Re: [OAUTH-WG] Shepherd write-up for draft-ietf-oauth-resource-indicators-01

2019-01-20 Thread Vittorio Bertocci
[sent to John only by mistake, resending to the ML]

In Azure AD v1 & ADFS, that's resource. It could be used for both network
and logical ids, with the concrete usage in the wild I described earlier.
In Azure AD v2, the resource as explicit parameter (network, logic or
otherwise) is gone and is expressed as part of the scope string of all the
scopes requested for a given resource- but it still exist in practice tho
as it still end up in the resulting aud of the issued token.
This is 9 months old info hence

On Sun, Jan 20, 2019 at 17:58 John Bradley  wrote:

> What is the parameter that Microsoft is using?
> On 1/20/2019 3:59 PM, Vittorio Bertocci wrote:
>
> First of all, it wasn't my intent to disrupt the established process. In
> my former position I wasn't monitoring those discussions hence I didn't
> have a chance to offer feedback. When I saw something that gave me the
> impression might lead to issues, and given that I worked with actual
> deployments and developers using a similar parameter for a long time, I
> thought prudent to bring this up. I really appreciate Rifaat's stance on
> this. End of preamble.
>
> Ultimately my goal is for developers to have guidance on how to work with
> the concept of logical resource in a standard compliant way, hence it
> doesn't strictly matter whether the definition of the corresponding
> parameter lives in oauth-resource-indicators or elsewhere.
> That said. Reading through the draft, it would appear that most of the
> reasons for which the spec was created apply to both the network
> addressable and the logical resource types: knowing what keys to use to
> encrypt the token, constrain access tokens to the intended audience,
> avoiding overloading scopes with resource indicating parts... those all
> apply to network addressable and logic identifiers alike. And both
> parameters are expected to result in audience restricted tokens. It seems
> the only difference comes at token usage time, with the network addressable
> case giving more guarantees that the token will go to its intended
> recipient, but the request and audience restriction syntax seems to be
> exactly the same.
> On top of this: in the 99.999% of the scenarios I encountered in the wild
> in the last 5 years of using the resource parameter in the MS ecosystem,
> the resource identifier was known at design time: the developer discovered
> it out of band and placed it in the app config at deployment time. Those
> aren't fringe cases I occasionally encountered: the resource parameter in
> Azure AD v1 and ADFS was mandatory, hence literally every solution i saw or
> touched used it.
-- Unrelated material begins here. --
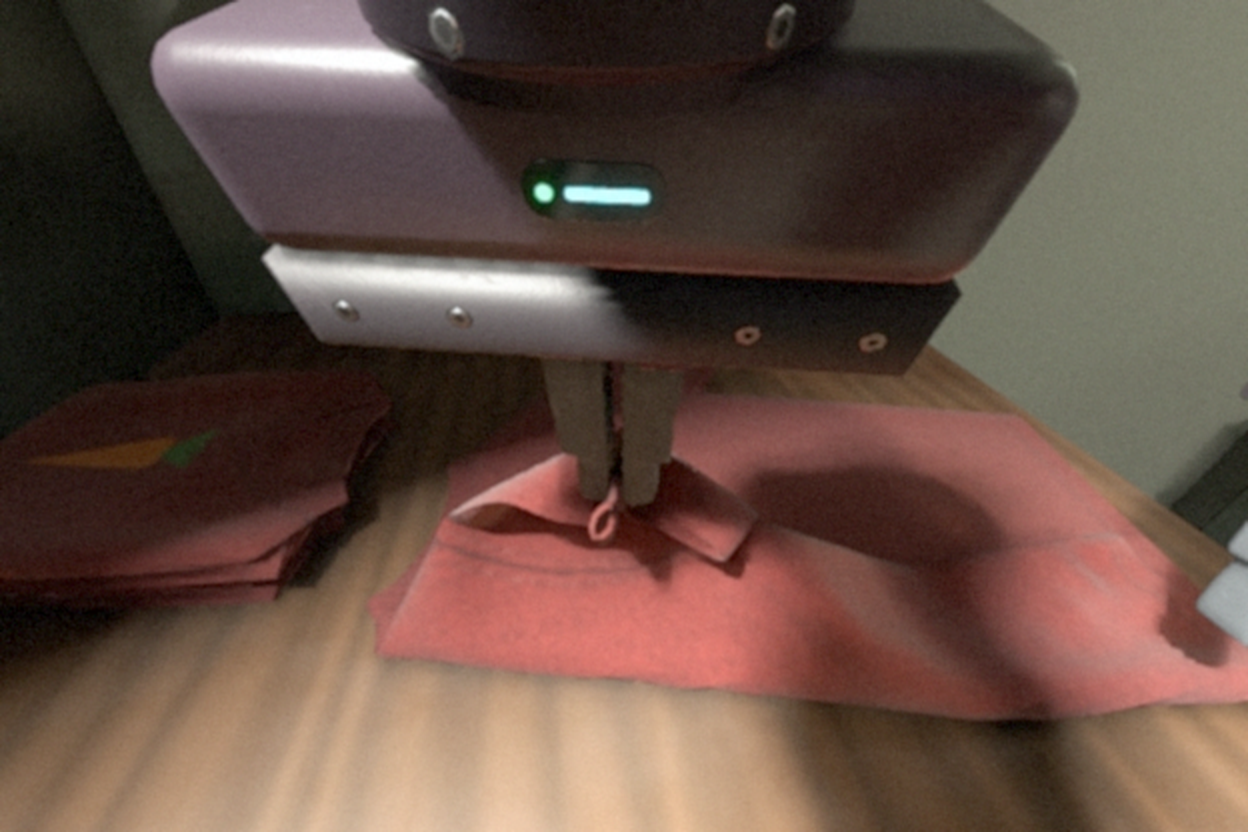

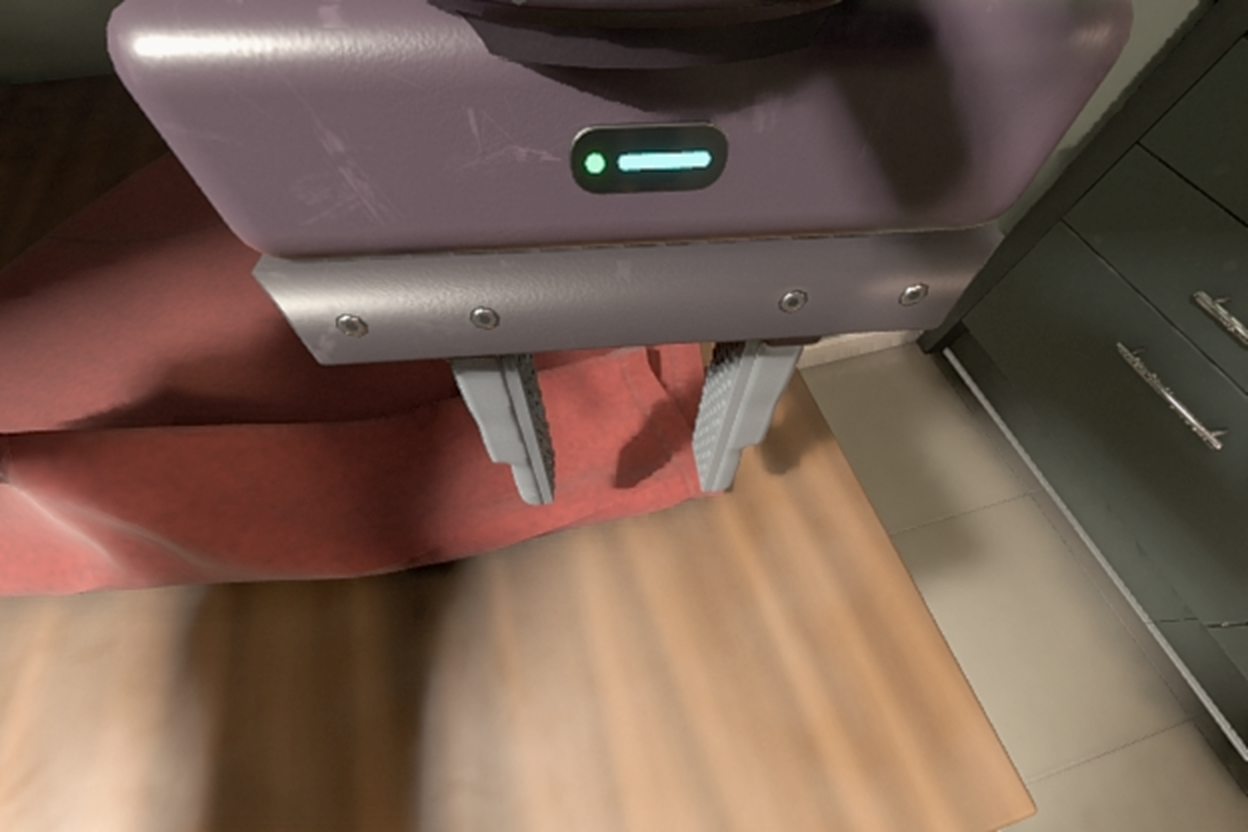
As Brian suggested, this is a scenario where the security
> advantages of the network addressable case aren't as pronounced as in the
> case in which the client discovers the resource identifier at runtime. This
> isn't just because there is no specification suggesting location should be
> explicitly indicated, it's because there are many practical advantages at
> development and deployment time to be able to use logical identifiers- and
> if the *concrete *security advantages don't apply to the their case,
> people will simply not comply.
>
> In summary: creating two different parameters in two different documents
> is better than ignoring he logical identifier case altogether, however I
> think that not acknowledging the logical id case
> in oauth-resource-indicators is going to create confusion and ultimately
> not be as useful to the developer community as it could be.
>
>
>
> On Sat, Jan 19, 2019 at 12:38 Phil Hunt  wrote:
>
>> +1 to Mike and John’s comments.
>>
>> Phil
>>
>> On Jan 19, 2019, at 12:34 PM, Mike Jones <
>> Michael.Jones=40microsoft@dmarc.ietf.org> wrote:
>>
>> I also agree that “resource” should be a specific network-addressable URL
>> whereas a separate audience parameter (like “aud” in JWTs) can refer to one
>> or more logical resources.  They are different, if related, things.
>>
>>
>>
>> Note that the ACE WG is proposing to register a logical audience
>> parameter “req_aud” in
>> https://tools.ietf.org/html/draft-ietf-ace-oauth-params-01 - partly
>> based on feedback from OAuth WG members.  This is a general OAuth
>> parameter, which any OAuth deployment will be able to use.
>>
>>
>>
>> I therefore believe that no changes are needed to
>> draft-ietf-oauth-resource-indicators, as the logical audience work is
>> already happening in another draft.
>>
>>
>>
>>   -- Mike
>>
>>
>>
>> *From:* OAuth  *On Behalf Of * John Bradley
>> *Sent:* Saturday, January 19, 2019 9:01 AM
>> *To:*

Re: [OAUTH-WG] Shepherd write-up for draft-ietf-oauth-resource-indicators-01

2019-01-20 Thread John Bradley

What is the parameter that Microsoft is using?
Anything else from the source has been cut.